The dangers of dragging the Fed into politics

Business Times - 12 Nov 2010


The dangers of dragging the Fed into politics

By LEON HADAR
WASHINGTON CORRESPONDENT

THE US Federal Reserve's decision to inject more money into the financial markets is being blasted by a prominent political figure - and I'm not referring here to the leaders of China, Germany or Brazil.

The former governor of Alaska and republican presidential candidate John McCain's 2008 running mate - and quite possibly a 2012 presidential candidate - may not be a leading economic policy wonk but Sarah Palin is now bashing the policies being pursued by Ben Bernanke, the Fed's chairman. She argued that the new round of quantitative easing (QE2) through the buying of US$600 billion in long-term US Treasury bonds - purchases that will total up to US$900 billion and be completed by the end of the third quarter of 2011 - posed a major threat to American and global economic recovery and could ignite inflation and devalue the US dollar.

Welcome to the Palin and Bernanke Show!

Addressing a trade association convention in Phoenix, Arizona, in the same week that President Barack Obama was travelling in Asia and defending the QE2, Ms Palin warned that it was 'far from certain that the Fed's monetary plan would work' and accused the Fed of trying to throw more money onto a problem 'it had helped to create'.

'What's the end game here?' Ms Palin asked members of the Specialty Tools & Fasteners Distributors Association trade show, raising a series of provocative questions: 'Where will all this money printing on an unprecedented scale take us? Do we have any guarantees that QE2 won't be followed by QE3, 4, and 5, until eventually - inevitably - no one will want to buy our debt anymore? What happens if the Fed becomes not just the buyer of last resort, but the buyer of only resort?'

Her critique of the Fed is shared by many of the conservative and libertarian Republican lawmakers who will be in control of the House of Representatives and exert some influence in the Senate. These Republican critics of the Fed, whose views enjoy some support among free market economists, believe that the loose monetary policy promoted by the Fed indicated that it has become an adjunct, if not an enabling tool, of the expansive fiscal policies pursued by the 'socialist' Obama administration and that together - Mr Bernanke and Mr Obama - will only end up producing explosive federal deficits and put downward pressure on the US currency.

The attacks by Ms Palin and other Republican lawmakers and conservative pundits are creating the danger that the US central bank and its policies could be dragged into the heated political debate in Washington, and perhaps into the presidential election of 2012. And the perception that the Fed policies are politically driven and that Mr Bernanke - a Republican who was nominated to his job by the Republican president George W Bush - is a political lackey of the Democratic White House could threaten the independence of the institution which is, after all, one of the main reasons investors generally respect its decisions. In simple terms, a politicised Fed is an ineffective Fed.

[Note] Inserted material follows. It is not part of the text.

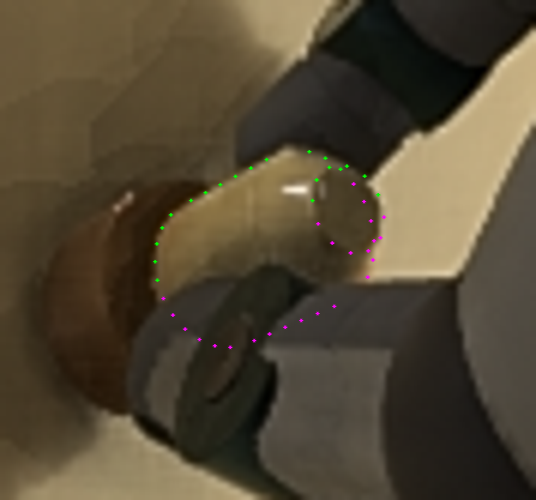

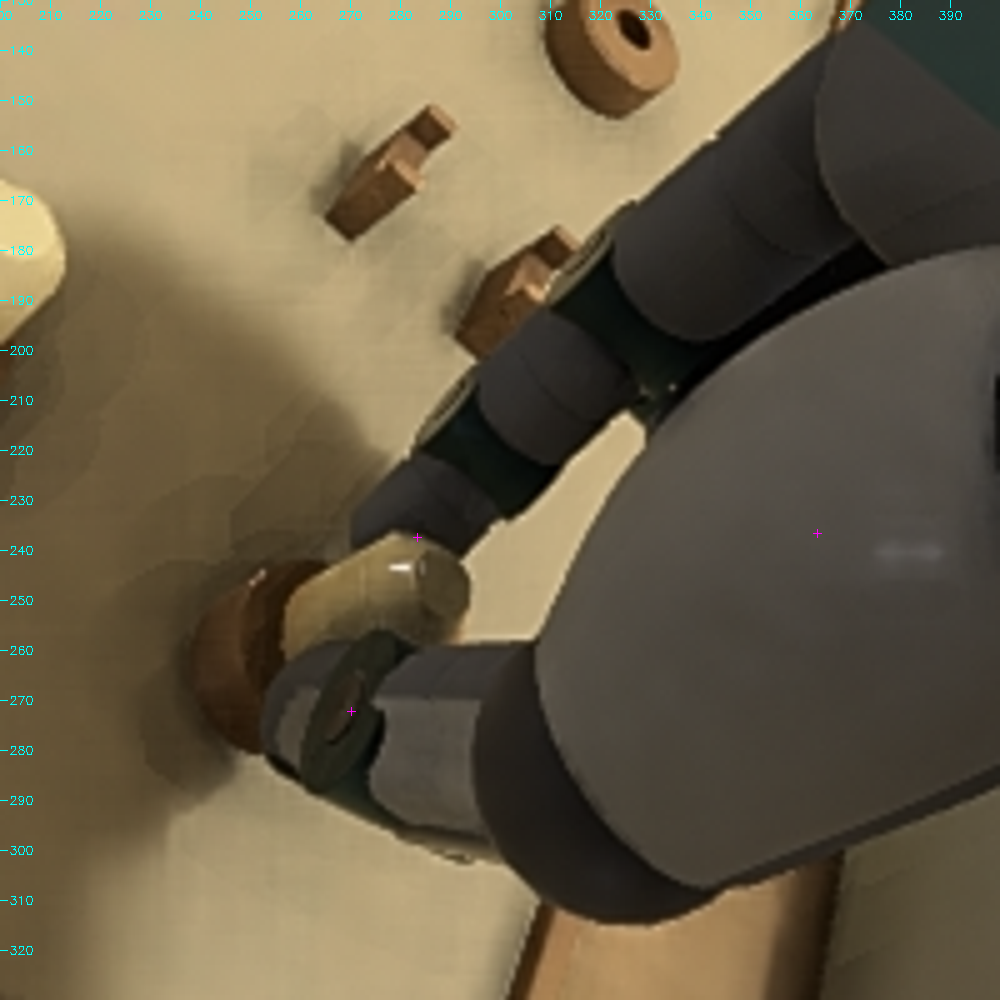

Ms Palin's criticism comes at a time when the decision to launch QE2 is being criticised by leaders of China and Germany, who argue that by putting downward pressure on the US dollar and thus making US exports more competitive, QE2 amounts to a form of protectionism - the kind that Washington is accusing China of pursuing.

From that perspective, the criticism of the QE2 by Ms Palin and other Republican figures is bound to make it more difficult for President Obama during the G-20 and Apec meeting to persuade other world leaders to join the US in promoting a common strategy aimed at fixing the global financial imbalances.

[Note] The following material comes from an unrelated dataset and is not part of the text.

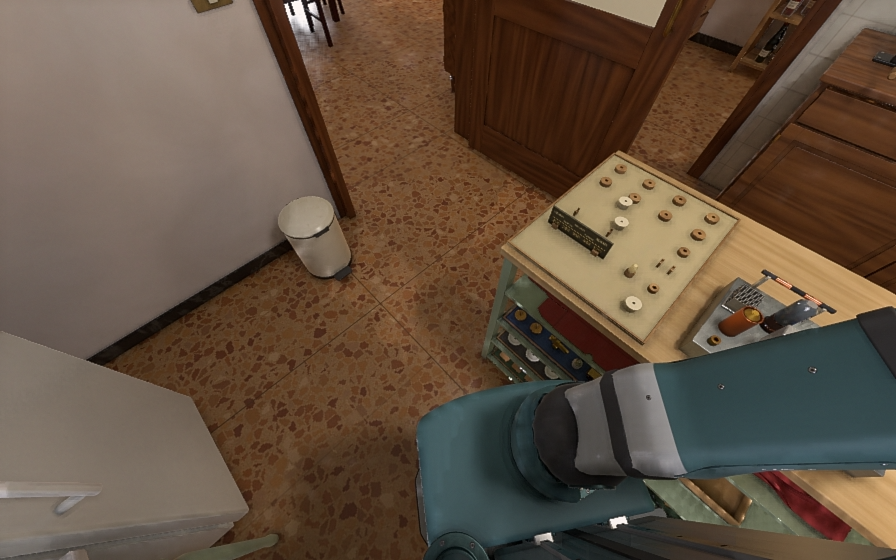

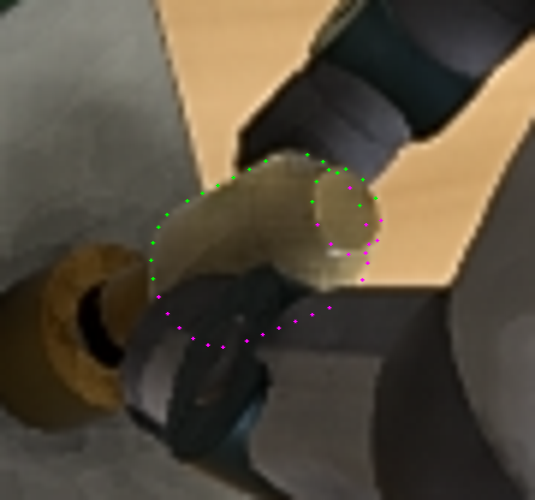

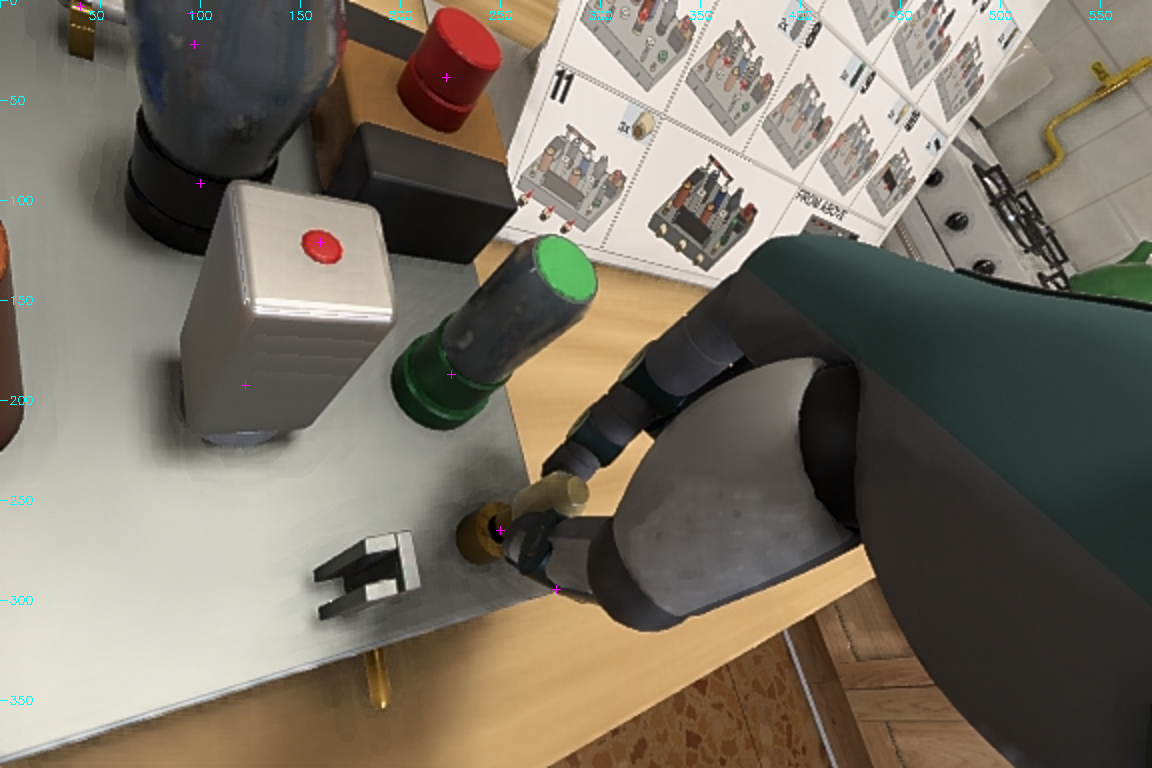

Indeed, speaking during this week's stop in India, President Obama publicly backed the decision by the Fed which he argued would help foster global economic growth and trade. 'The worst thing that could happen to the world economy . . . is if we end up being stuck with no growth or very limited growth,' Mr Obama said. 'And I think that's the Fed's concern, and that's my concern as well.' At the same time, Mr Obama stressed that the Fed was an independent body and that Mr Bernanke 'doesn't take orders from the White House'.

But that is clearly not the way that Ms Palin and other Republican figures see it. Republican Rand Paul, the senator-elect from Kentucky, believes that the US central bank has been transformed into a political instrument of the elite in Washington and Wall Street. He thinks that Congress should audit the Fed on a regular basis, like it does other government agencies. This view is supported by many other Republicans as well as several progressive Democratic lawmakers who are expected to give Mr Bernanke a hard time in the next two years.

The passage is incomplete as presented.